Les femmes, à cause de leurs responsabilités et tâches domestiques, peuvent également faire face à une exposition accrue au choléra. Pourtant, leur pouvoir limité en termes de prise de décision et de contrôle des ressources du ménage signifie qu’il leur serait plus difficile d'acceder à des soins médicaux lorsqu'elles tombent malades.
« Le nombre de cas de choléra que nous recevons en une journée nous dépasse ; Nous pouvons à peine y répondre », a déclaré le Dr Farea à l’UNFPA. « La semaine dernière, nous avons reçu une autre femme qui était dans son dernier mois de grossesse et qui souffrait de déshydratation extrême. Elle a accouché aussitôt, mais le bébé n'a survécu que deux jours. Il est très important que les femmes enceintes viennent à hôpital dès qu'elles développent les symptômes du choléra, afin de ne pas risquer leur vie ou celle de l’enfant qu’elles portent. »
Les femmes peuvent toutefois constituer un maillon essentiel dans la lutte contre la propagation du choléra car traditionnellement, il leur incombe la tâche de préparer les aliments. Le choléra se propage souvent au travers de l'eau ou des aliments contaminés.
« La plupart des cas que nous recevons sont des femmes et des enfants. Il est important que les campagnes de sensibilisation prennent également en compte le rôle que peuvent jouer les femmes et que celles-ci soient ciblées plus particulièrement », a déclaré le Dr Farea. « Si les femmes connaissaient les mesures à prendre afin de prévenir le choléra et détecter ses symptômes dès les premiers signes, nous pourrions sauver beaucoup de vies ».

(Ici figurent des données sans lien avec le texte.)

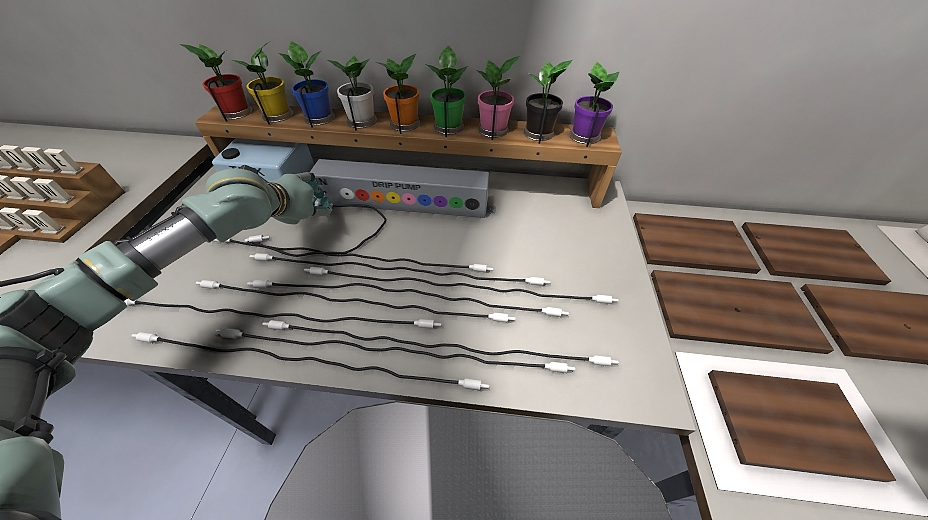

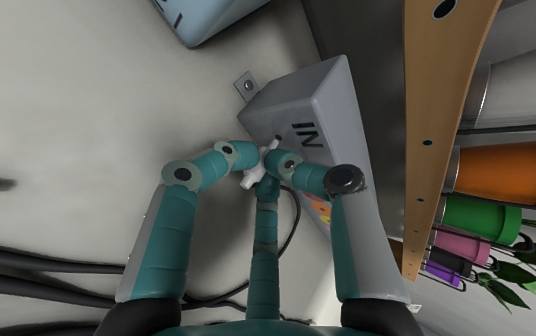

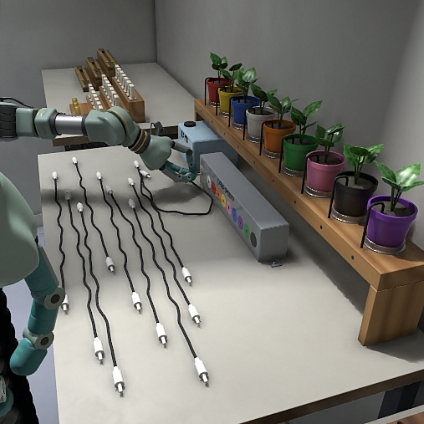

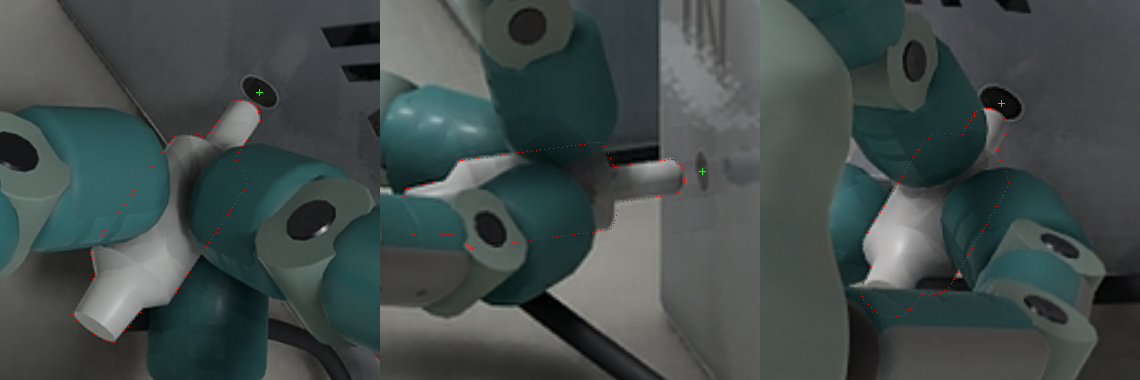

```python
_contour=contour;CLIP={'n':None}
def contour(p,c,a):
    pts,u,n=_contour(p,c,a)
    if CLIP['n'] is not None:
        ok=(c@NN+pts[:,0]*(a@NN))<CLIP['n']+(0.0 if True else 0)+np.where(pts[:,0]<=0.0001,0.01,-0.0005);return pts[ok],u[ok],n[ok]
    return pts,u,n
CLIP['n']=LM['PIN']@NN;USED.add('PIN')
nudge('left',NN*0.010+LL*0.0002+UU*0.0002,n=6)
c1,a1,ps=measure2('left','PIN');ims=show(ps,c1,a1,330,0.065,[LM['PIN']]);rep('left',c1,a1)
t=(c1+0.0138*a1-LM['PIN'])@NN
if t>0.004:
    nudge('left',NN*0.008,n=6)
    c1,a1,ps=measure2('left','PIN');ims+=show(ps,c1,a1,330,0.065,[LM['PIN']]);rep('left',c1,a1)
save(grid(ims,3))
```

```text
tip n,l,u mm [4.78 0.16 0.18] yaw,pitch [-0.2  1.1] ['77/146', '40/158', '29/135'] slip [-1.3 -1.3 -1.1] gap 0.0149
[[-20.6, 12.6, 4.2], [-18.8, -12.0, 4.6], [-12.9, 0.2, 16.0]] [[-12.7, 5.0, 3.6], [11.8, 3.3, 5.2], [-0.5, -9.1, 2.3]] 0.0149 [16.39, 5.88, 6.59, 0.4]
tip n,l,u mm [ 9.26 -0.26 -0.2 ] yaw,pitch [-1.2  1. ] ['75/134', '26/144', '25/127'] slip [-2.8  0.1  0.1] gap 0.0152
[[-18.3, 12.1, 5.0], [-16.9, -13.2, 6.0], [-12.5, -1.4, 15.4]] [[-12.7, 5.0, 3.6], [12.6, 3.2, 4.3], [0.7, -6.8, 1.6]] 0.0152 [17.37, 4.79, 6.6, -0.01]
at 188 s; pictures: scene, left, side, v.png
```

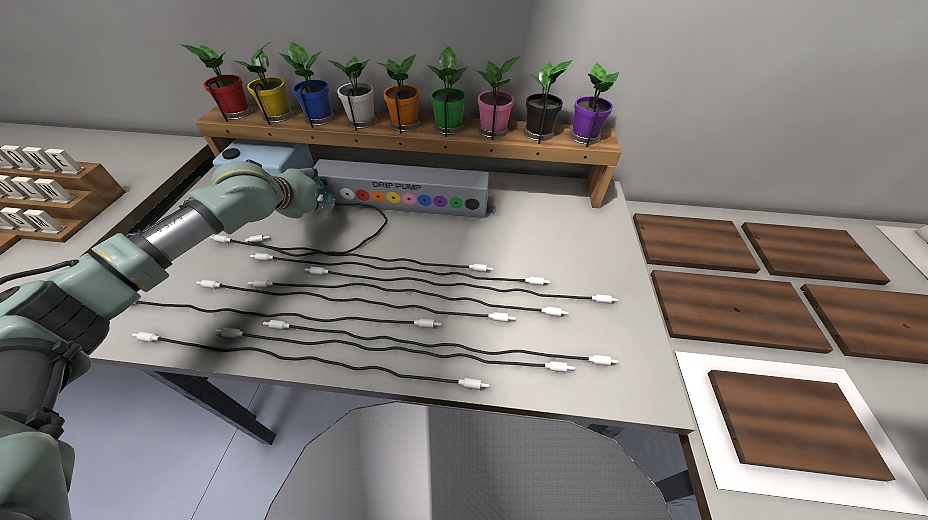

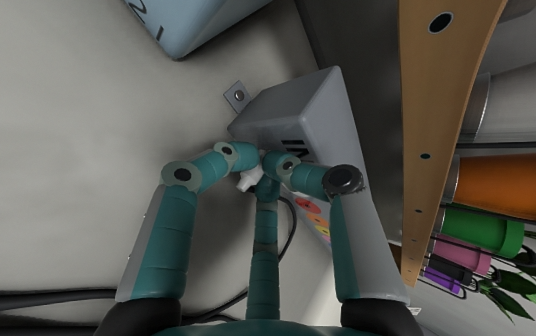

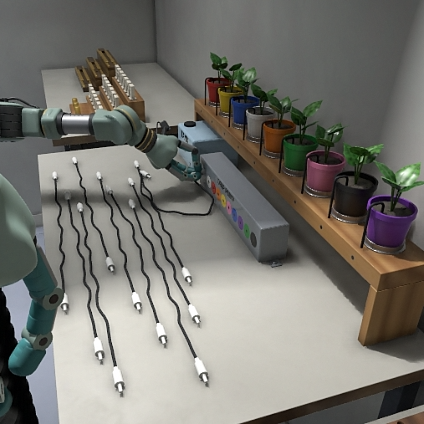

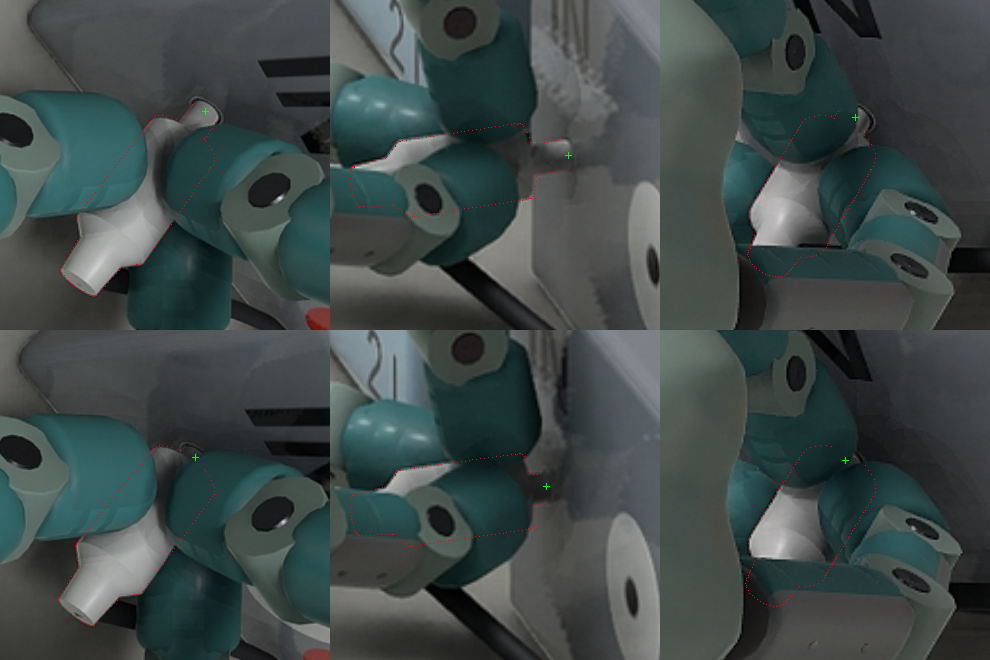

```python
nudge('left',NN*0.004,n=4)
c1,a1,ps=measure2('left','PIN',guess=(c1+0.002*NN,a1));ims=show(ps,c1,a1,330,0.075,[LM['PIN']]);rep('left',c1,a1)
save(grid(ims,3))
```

Aman'a, 35 ans, mère de cinq enfants, est consciente de la nécessité d'une bonne hygiène, mais les conditions de vie ardue ont rendu la prévention des maladies très difficile.

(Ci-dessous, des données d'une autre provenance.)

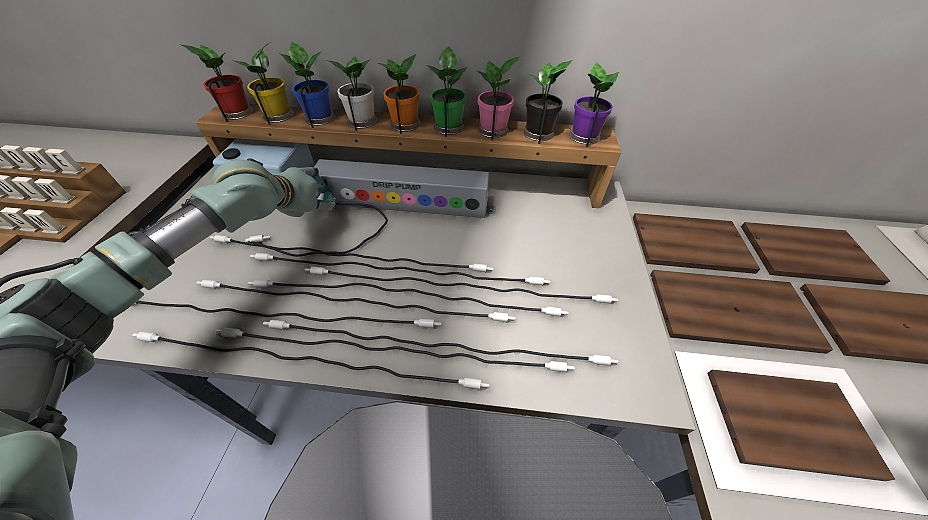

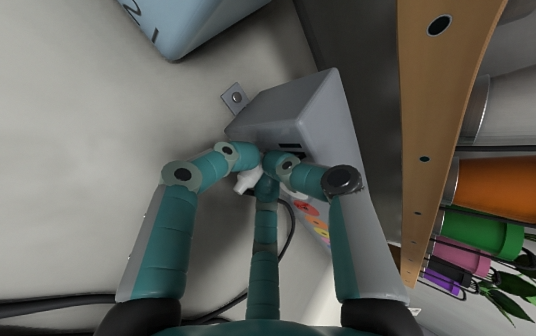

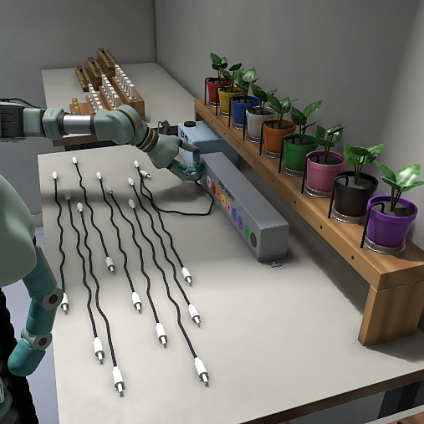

« À la maison, je prends toutes mes précautions lorsque je prépare à manger et je m'assure que mes enfants fassent pareil. Malgré cela, j'ai été infectée après une visite chez l’un de mes proches », a-t-elle déclaré.

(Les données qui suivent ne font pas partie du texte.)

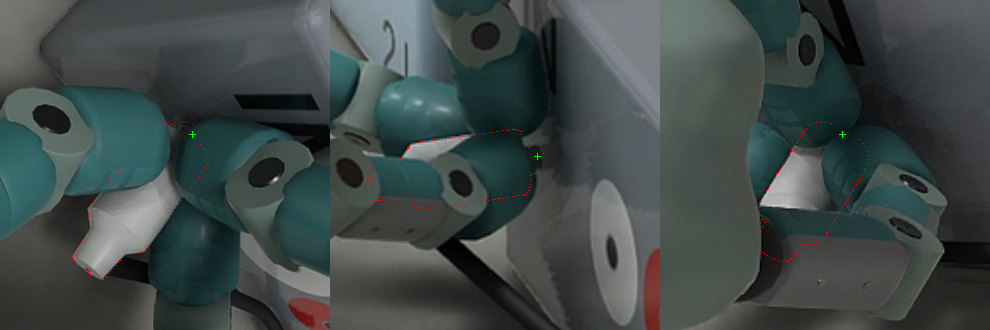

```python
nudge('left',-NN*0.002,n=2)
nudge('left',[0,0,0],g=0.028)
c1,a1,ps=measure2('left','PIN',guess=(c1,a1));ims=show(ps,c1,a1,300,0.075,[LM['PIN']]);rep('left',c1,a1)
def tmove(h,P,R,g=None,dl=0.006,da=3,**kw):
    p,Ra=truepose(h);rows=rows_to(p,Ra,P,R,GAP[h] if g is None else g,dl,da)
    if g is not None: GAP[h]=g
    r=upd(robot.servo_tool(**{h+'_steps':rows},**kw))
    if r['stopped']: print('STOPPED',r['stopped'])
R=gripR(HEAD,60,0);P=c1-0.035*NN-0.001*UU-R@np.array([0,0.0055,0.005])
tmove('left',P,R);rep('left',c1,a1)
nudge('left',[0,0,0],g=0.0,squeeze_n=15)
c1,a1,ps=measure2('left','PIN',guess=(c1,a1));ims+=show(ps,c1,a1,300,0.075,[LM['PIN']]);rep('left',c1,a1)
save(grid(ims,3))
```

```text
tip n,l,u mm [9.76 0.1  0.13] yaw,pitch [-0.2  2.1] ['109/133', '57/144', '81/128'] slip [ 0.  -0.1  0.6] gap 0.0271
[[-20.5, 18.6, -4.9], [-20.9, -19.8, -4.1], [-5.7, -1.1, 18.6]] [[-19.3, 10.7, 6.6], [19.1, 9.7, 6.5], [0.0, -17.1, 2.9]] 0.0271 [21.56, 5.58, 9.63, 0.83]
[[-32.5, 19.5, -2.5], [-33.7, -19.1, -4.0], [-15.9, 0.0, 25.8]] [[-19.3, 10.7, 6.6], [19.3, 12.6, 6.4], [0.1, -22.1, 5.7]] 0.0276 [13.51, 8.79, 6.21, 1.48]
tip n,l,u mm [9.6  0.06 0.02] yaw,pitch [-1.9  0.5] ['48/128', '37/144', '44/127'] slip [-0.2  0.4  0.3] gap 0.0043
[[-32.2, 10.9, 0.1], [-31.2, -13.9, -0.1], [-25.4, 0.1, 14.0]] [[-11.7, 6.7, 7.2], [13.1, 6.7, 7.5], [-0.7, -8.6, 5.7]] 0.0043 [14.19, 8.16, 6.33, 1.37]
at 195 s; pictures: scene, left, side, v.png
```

« J'essaie de faire part à mes amis et à ma famille de la nécessité à la fois de maintenir une bonne hygiène et de laver les fruits et légumes avec de l'eau propre plusieurs fois avant de les consommer », a-t-elle ajouté.
L’UNFPA a intensifié ses efforts de lutte contre l'épidémie, en mettant l'accent sur les besoins des femmes et des filles.
Les trousses d’hygiène – qui contiennent habituellement des articles tels que du savon, des serviettes hygiéniques et des articles vestimentaires de base – ont été complétées avec des dépliants sur la prévention du choléra et distribuées dans les zones avec un nombre élevé de cas suspects de choléra. Avec le soutien du gouvernement japonais, environ 40 000 trousses ont été distribuées depuis le début de l'épidémie en avril.
« J'étais terrifiée quand j'ai entendu parler de l'épidémie de choléra et la façon brutale dont cette maladie tue les gens », a déclaré Om Ibrahim, bénéficiaire de l’une des trousses d’hygiène. Selon elle, elle n'aurait pas eu les moyens de s’acheter du savon ou aucun des autres articles. « Je veux nous protéger mes enfants et moi. »
Les sages-femmes soutenues par l’UNFPA, les cliniques mobiles et les séances de sensibilisation communautaire fournissent également des informations sur les moyens de contrôler la propagation du choléra. Et les cliniques mobiles de santé reproductive fournissent conseils nutritionnels, dépistages et consultations des mères et des bébés souffrant de malnutrition dans les régions éloignées et difficiles d’accès.
De plus, 415 kits de santé reproductive – assez pour près de 110 000 femmes – ont été distribués au cours des trois derniers mois aux établissements de santé dotés de centres de traitement contre le choléra dont les ressources sont limitées.